The clinic is also one of the only designated locations in eastern Iowa that is a referral source for letters of support, a requirement that transgender patients must obtain before undergoing hormone replacement therapy or gender-affirming surgery. The clinic has a formal partnership with the UI Health Care LGBTQ Clinic, and has provided more than 150 letters of support for transgender clients.  

“One of the best things we can do for mental health is letting people live their authentic lives. Research has shown that if we create inclusive spaces for LGBTQ individuals and give them the medical intervention they need, they can live happy and fulfilled lives,” Priest says. “If we have those safe, inclusive spaces, everyone benefits.”  

Priest also places an emphasis on educating future counselors to work with LGBTQ patients.  

“We’re training future supervisors and instructors so they can not only take and use what they have learned here with their current clients, but they can teach other students. And then those students become supervisors and instructors. They have the knowledge, so hopefully it can just permeate out,” says Priest.  

Priest has trained about 200 mental health professionals across several eastern Iowa communities in the 2017-18 academic year. Part of this training is focused on intersectionality, which means understanding the way multiple identities intersect.

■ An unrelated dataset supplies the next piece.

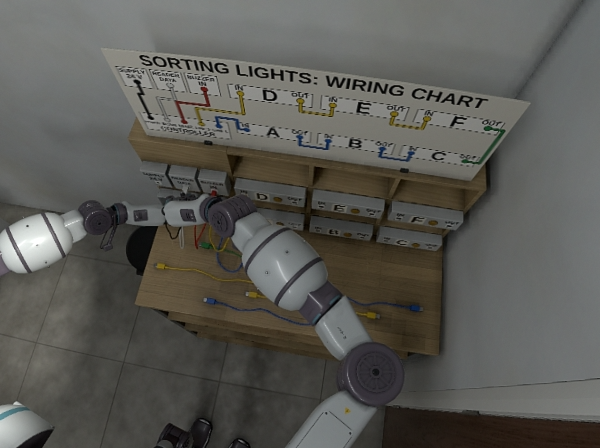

Many mental health care providers will exclusively discuss a patient's sexual orientation or gender identity, or completely disregard it, instead of looking at the whole person, says Priest.  

“It’s about seeing LGBTQ individuals as people. They have hopes and dreams and fears and problems just like everybody else,” says Priest. “Their sexual orientation or gender identity is a part of who they are, but it isn’t the whole person. Getting to know and understand the whole person is really important.”